Маме стало тесно, и она осуществила экспансию сразу по трём направлениям: курение, алкоголь и…
Сначала о первых двух.
Обжившись, мама очень скоро стала подстерегать своего сына на балконе, лишая его возможности уединяться с упомянутыми сигареткой и рюмочкой. Мама принялась отыскивать тайники и нычки, стала предъявлять пепельницы, тяжко вздыхать, укоризненно смотреть, вспоминать деда Серёжу-алкоголика и выкладывать на видное место статьи о летальном исходе с рекламой реабилитационных центров.
Очень скоро вместо одной сигареты в день мой приятель перешёл на две, а воскресная рюмочка сделалась и субботней, и пятничной. Предаваться любимым удовольствиям вне балкона приятель не желал, противостояние нарастало.
Тут и возник третий, последний пункт списка материнских экспансий – компост.
Уроженка райцентра, расположенного среди полей, рек и заброшенных предприятий, она просто не могла жить без компоста. На балконе, да, именно там, было установлено ведро с крышкой. В ведро мама принялась складывать объедки, шкурки и скорлупу.
Ведро начало пованивать. То и дело его разоряла упомянутая корги, растаскивая гниль по полам из кавказского дуба.

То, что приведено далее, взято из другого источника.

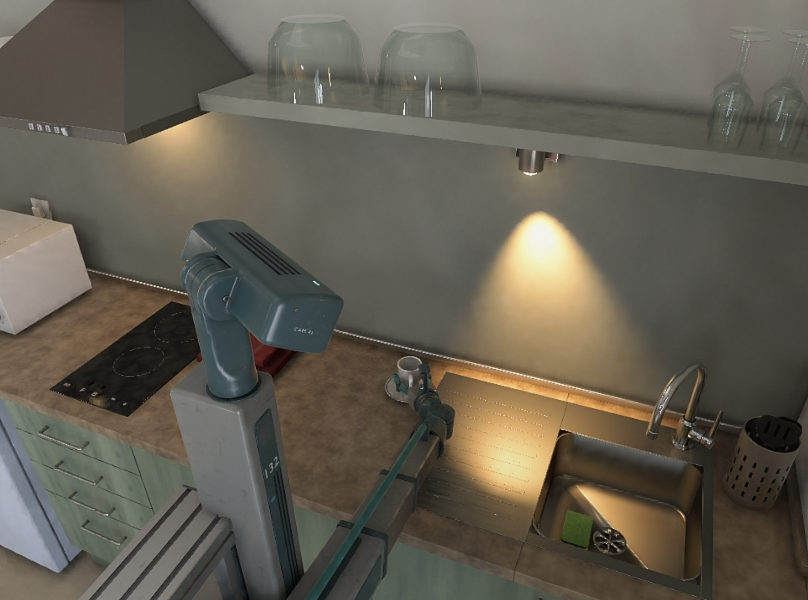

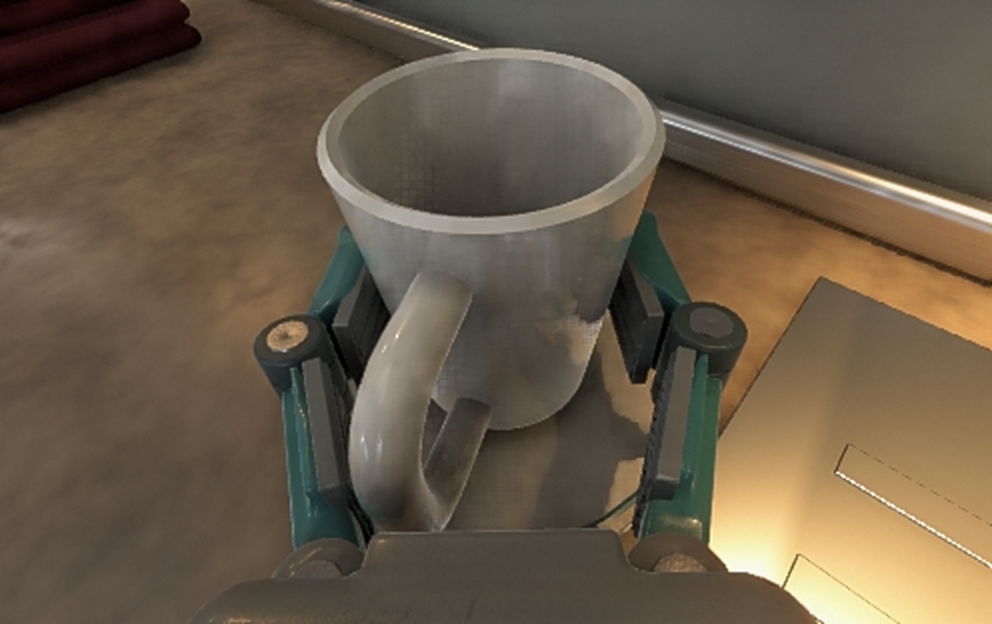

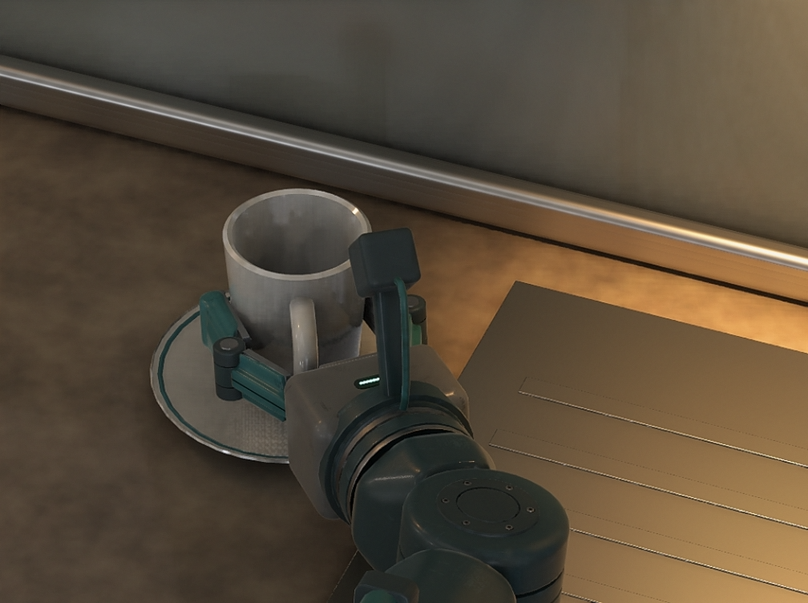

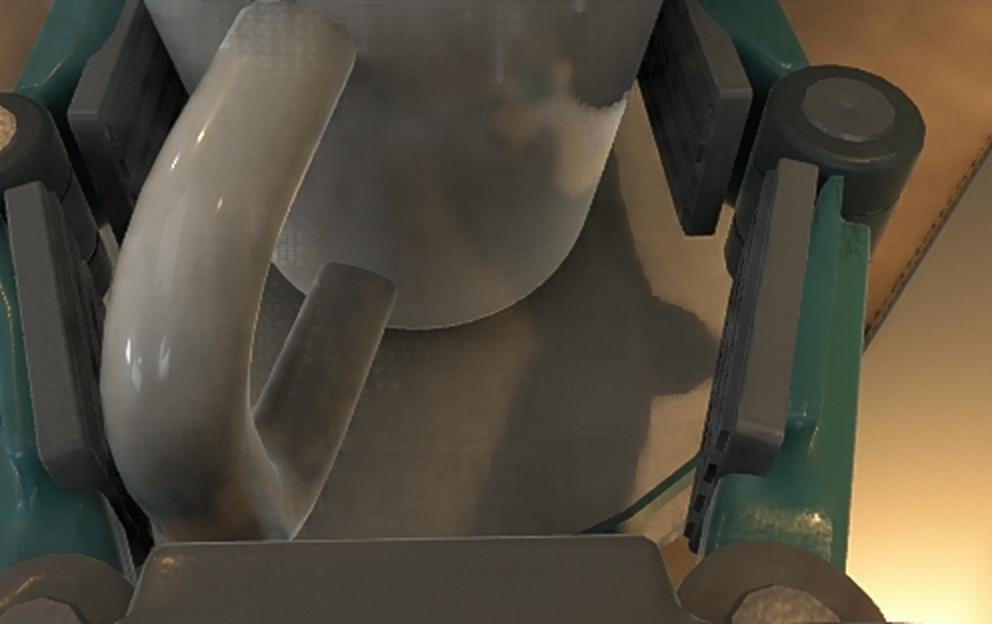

Компост рос, как здоровый малыш, и скоро потребовал утилизации. Мама легко нашла выход – устроила рассаду. Ладно бы цветы, нет, петрушка, помидоры, лук.
Урожай не заставил себя долго ждать, и мама начала закатывать банки.
Модный интерьер пропах соленьями, на балконе теперь хранились мешки с грунтом и садовый инвентарь, младший отпрыск освоил прополку, корги охотилась на жуков, заготовительные излишки раздаривались близким. Мне тоже досталась банка.
Приятель мой стал плохо спать, ему снилось, что мать сливает в ведро не только помои с их кухни, но и собирает по соседям. От мысли, что в компост идут не одни объедки, но и что похуже, он просыпался в холодном поту.
Наступили каникулы, приехала дочь.
Такая близкая, родная и вместе с тем заокеанская, новая.
После первых расспросов и ответов, в которых посторонний наблюдатель мог бы разглядеть снисходительность юной американки к местным предкам, она деловито свернула самокрутку и спросила, где тут курят.
– На балконе! – воскликнул отец, несказанно обрадовавшийся тому, что дочь курит. – Скрути и мне, пожалуйста.
Старушка-мама поджала губы, мудрая жена перенесла своё внимание в инстаграм, мелкий и корги с любопытством последовали за курильщиками.
Идиллия, однако, продлилась недолго. Не успел радостный отец чиркнуть зажигалкой, как дочь спросила:
– Это огород?
– Да, – вздохнул мой приятель. – Бабушка совсем того, старость не радость, повсюду помидоры, и самое стрёмное – чувствуешь запах? Компост, она развела тут компост. Прямо здесь, на моём балконе.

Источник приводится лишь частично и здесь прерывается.